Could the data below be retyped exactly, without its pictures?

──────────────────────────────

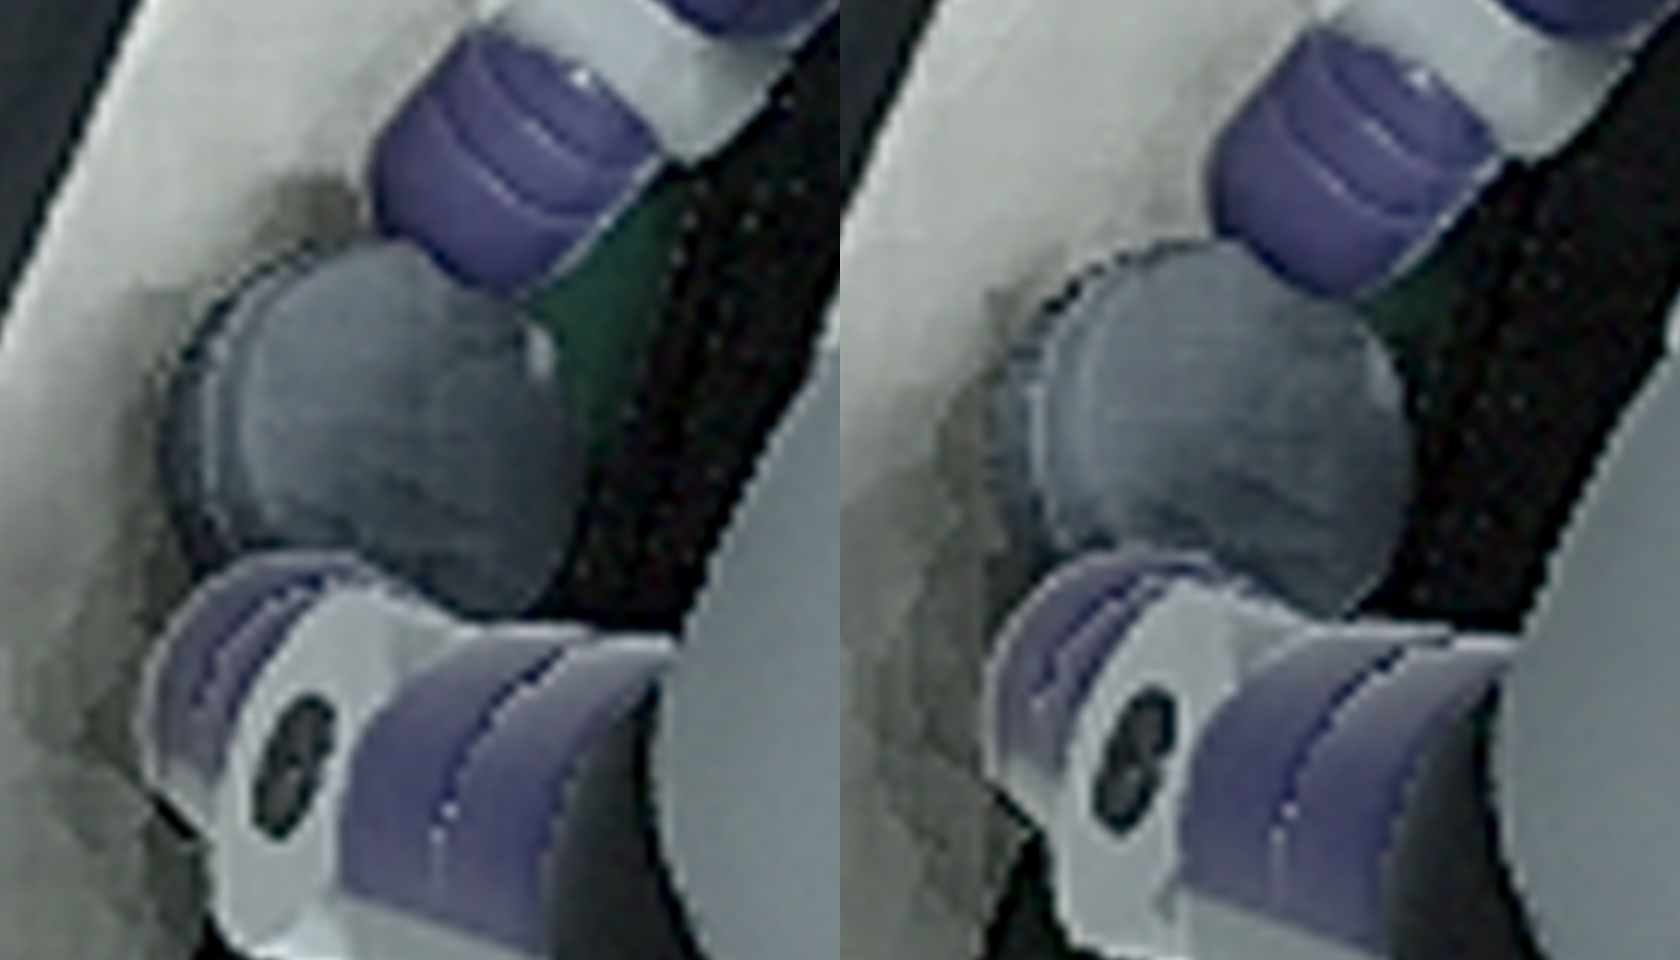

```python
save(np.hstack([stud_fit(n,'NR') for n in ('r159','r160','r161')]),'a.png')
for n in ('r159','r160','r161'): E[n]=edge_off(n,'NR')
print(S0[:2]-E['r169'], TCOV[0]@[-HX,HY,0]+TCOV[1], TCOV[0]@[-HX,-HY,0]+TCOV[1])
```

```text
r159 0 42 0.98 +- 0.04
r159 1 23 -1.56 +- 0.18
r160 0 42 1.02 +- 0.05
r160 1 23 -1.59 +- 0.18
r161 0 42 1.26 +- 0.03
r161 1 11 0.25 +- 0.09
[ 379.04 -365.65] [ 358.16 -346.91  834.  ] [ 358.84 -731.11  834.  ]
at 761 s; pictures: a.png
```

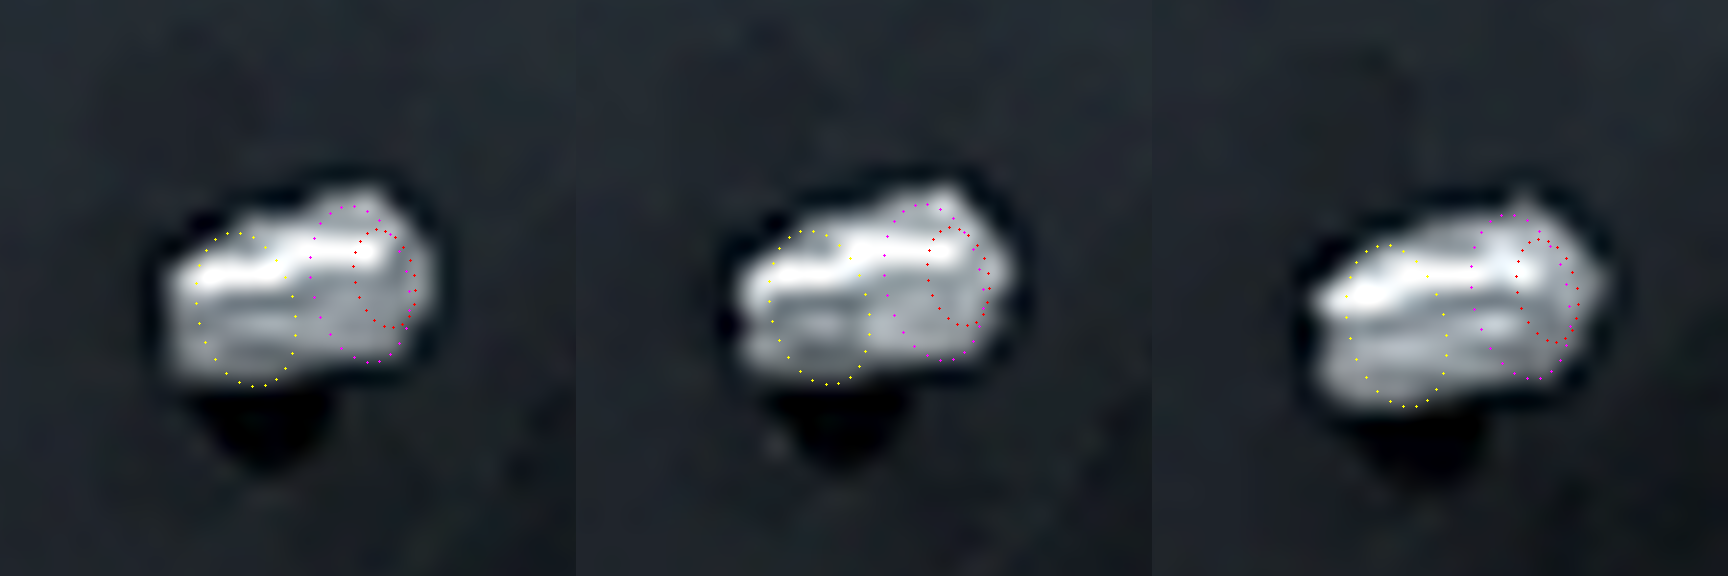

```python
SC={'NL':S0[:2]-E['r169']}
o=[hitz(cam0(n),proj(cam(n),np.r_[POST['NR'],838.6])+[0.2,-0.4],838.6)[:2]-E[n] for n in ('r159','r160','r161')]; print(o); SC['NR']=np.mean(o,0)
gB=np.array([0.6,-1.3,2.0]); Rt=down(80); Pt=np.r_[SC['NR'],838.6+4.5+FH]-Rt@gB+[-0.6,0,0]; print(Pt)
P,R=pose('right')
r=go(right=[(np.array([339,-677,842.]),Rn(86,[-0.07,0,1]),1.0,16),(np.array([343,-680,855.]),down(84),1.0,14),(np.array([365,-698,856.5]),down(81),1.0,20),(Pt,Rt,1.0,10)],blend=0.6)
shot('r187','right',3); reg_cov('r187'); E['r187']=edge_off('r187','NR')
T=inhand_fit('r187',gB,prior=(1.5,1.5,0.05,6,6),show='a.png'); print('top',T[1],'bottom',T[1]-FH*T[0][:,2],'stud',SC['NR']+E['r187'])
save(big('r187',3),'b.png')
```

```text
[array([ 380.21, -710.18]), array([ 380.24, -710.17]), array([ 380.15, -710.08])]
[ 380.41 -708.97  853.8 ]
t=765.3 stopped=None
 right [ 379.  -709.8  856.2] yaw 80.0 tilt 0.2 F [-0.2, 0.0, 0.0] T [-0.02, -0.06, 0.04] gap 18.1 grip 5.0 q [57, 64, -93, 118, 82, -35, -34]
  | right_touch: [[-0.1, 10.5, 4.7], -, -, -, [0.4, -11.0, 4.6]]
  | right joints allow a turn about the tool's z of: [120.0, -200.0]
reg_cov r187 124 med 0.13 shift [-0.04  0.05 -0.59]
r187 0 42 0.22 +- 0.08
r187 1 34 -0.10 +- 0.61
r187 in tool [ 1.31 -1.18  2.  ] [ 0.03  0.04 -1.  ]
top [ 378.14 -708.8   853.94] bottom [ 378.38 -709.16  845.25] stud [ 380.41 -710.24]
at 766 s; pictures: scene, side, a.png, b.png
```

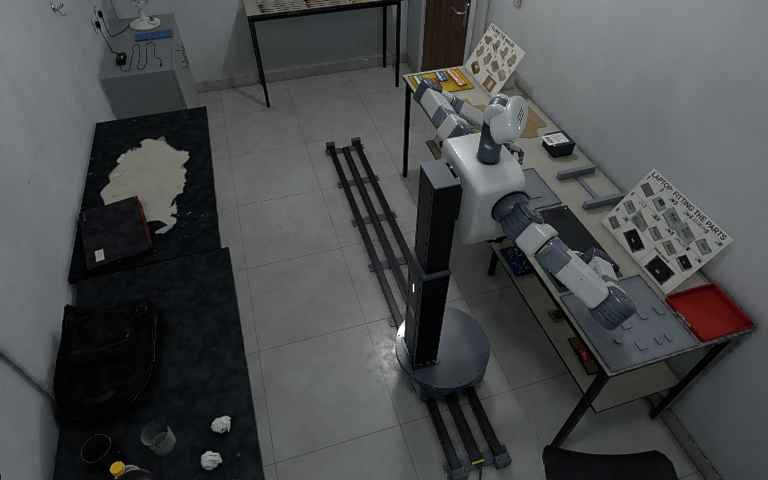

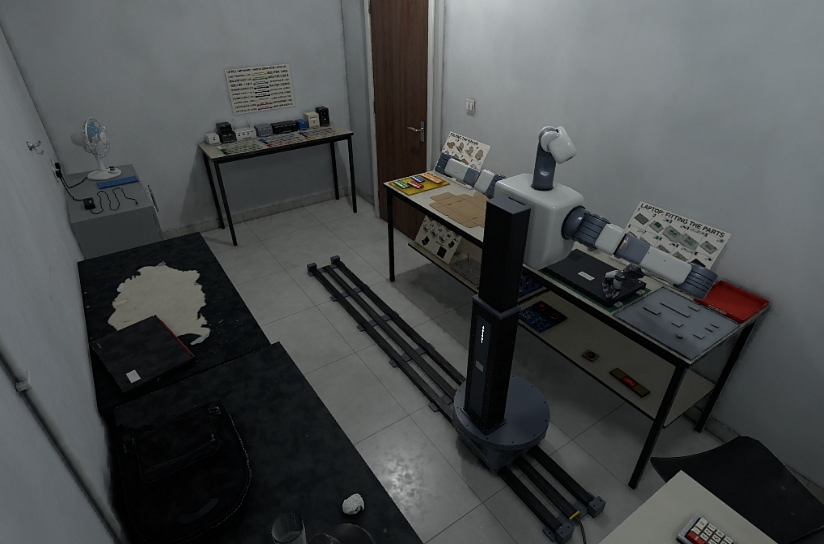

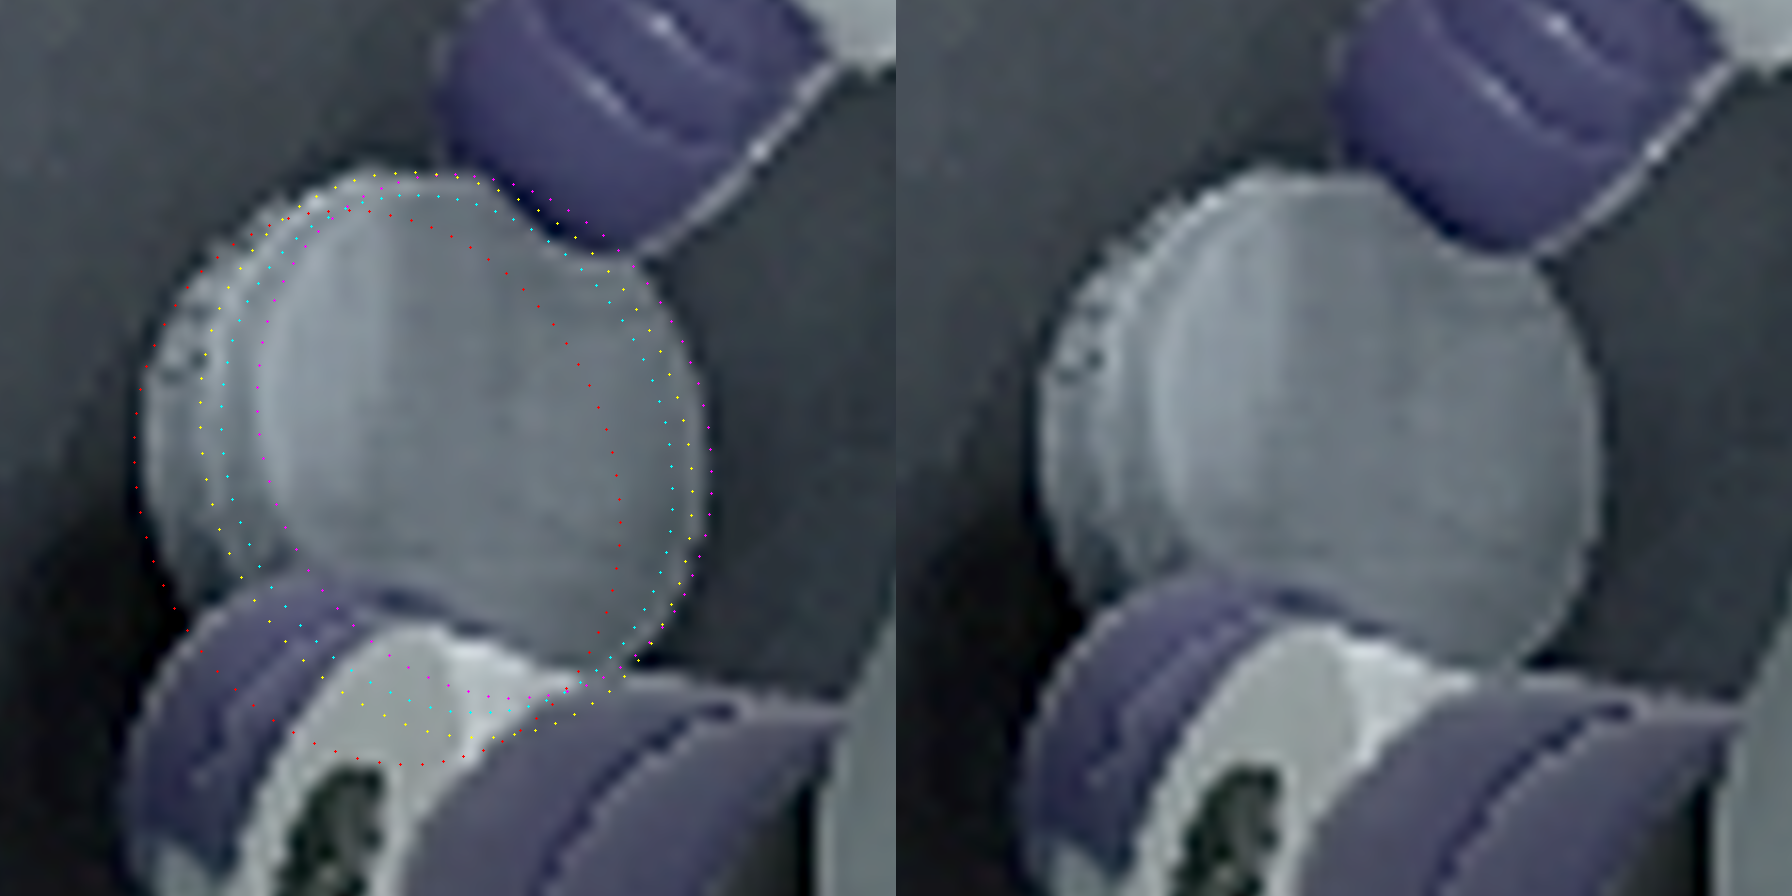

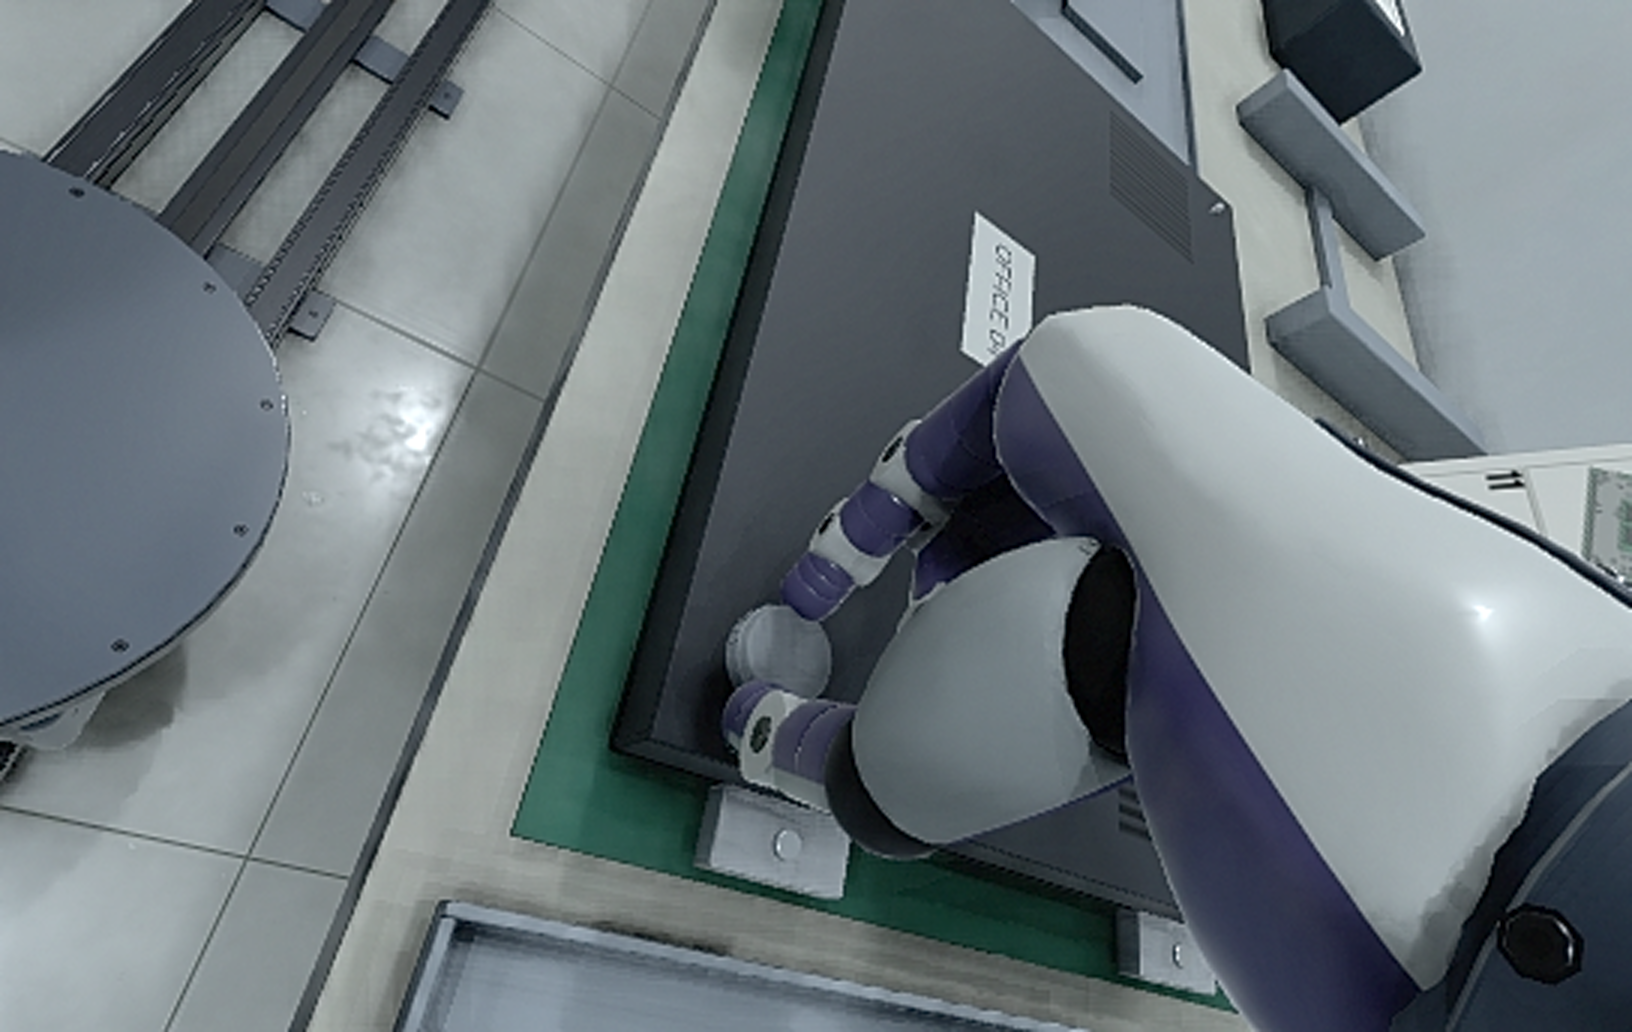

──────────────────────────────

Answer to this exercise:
```python
save(np.hstack([stud_fit(n,'NR') for n in ('r159','r160','r161')]),'a.png')
for n in ('r159','r160','r161'): E[n]=edge_off(n,'NR')
print(S0[:2]-E['r169'], TCOV[0]@[-HX,HY,0]+TCOV[1], TCOV[0]@[-HX,-HY,0]+TCOV[1])
```

```text
r159 0 42 0.98 +- 0.04
r159 1 23 -1.56 +- 0.18
r160 0 42 1.02 +- 0.05
r160 1 23 -1.59 +- 0.18
r161 0 42 1.26 +- 0.03
r161 1 11 0.25 +- 0.09
[ 379.04 -365.65] [ 358.16 -346.91  834.  ] [ 358.84 -731.11  834.  ]
at 761 s; pictures: a.png
```


```python
SC={'NL':S0[:2]-E['r169']}
o=[hitz(cam0(n),proj(cam(n),np.r_[POST['NR'],838.6])+[0.2,-0.4],838.6)[:2]-E[n] for n in ('r159','r160','r161')]; print(o); SC['NR']=np.mean(o,0)
gB=np.array([0.6,-1.3,2.0]); Rt=down(80); Pt=np.r_[SC['NR'],838.6+4.5+FH]-Rt@gB+[-0.6,0,0]; print(Pt)
P,R=pose('right')
r=go(right=[(np.array([339,-677,842.]),Rn(86,[-0.07,0,1]),1.0,16),(np.array([343,-680,855.]),down(84),1.0,14),(np.array([365,-698,856.5]),down(81),1.0,20),(Pt,Rt,1.0,10)],blend=0.6)
shot('r187','right',3); reg_cov('r187'); E['r187']=edge_off('r187','NR')
T=inhand_fit('r187',gB,prior=(1.5,1.5,0.05,6,6),show='a.png'); print('top',T[1],'bottom',T[1]-FH*T[0][:,2],'stud',SC['NR']+E['r187'])
save(big('r187',3),'b.png')
```

```text
[array([ 380.21, -710.18]), array([ 380.24, -710.17]), array([ 380.15, -710.08])]
[ 380.41 -708.97  853.8 ]
t=765.3 stopped=None
 right [ 379.  -709.8  856.2] yaw 80.0 tilt 0.2 F [-0.2, 0.0, 0.0] T [-0.02, -0.06, 0.04] gap 18.1 grip 5.0 q [57, 64, -93, 118, 82, -35, -34]
  | right_touch: [[-0.1, 10.5, 4.7], -, -, -, [0.4, -11.0, 4.6]]
  | right joints allow a turn about the tool's z of: [120.0, -200.0]
reg_cov r187 124 med 0.13 shift [-0.04  0.05 -0.59]
r187 0 42 0.22 +- 0.08
r187 1 34 -0.10 +- 0.61
r187 in tool [ 1.31 -1.18  2.  ] [ 0.03  0.04 -1.  ]
top [ 378.14 -708.8   853.94] bottom [ 378.38 -709.16  845.25] stud [ 380.41 -710.24]
at 766 s; pictures: scene, side, a.png, b.png
```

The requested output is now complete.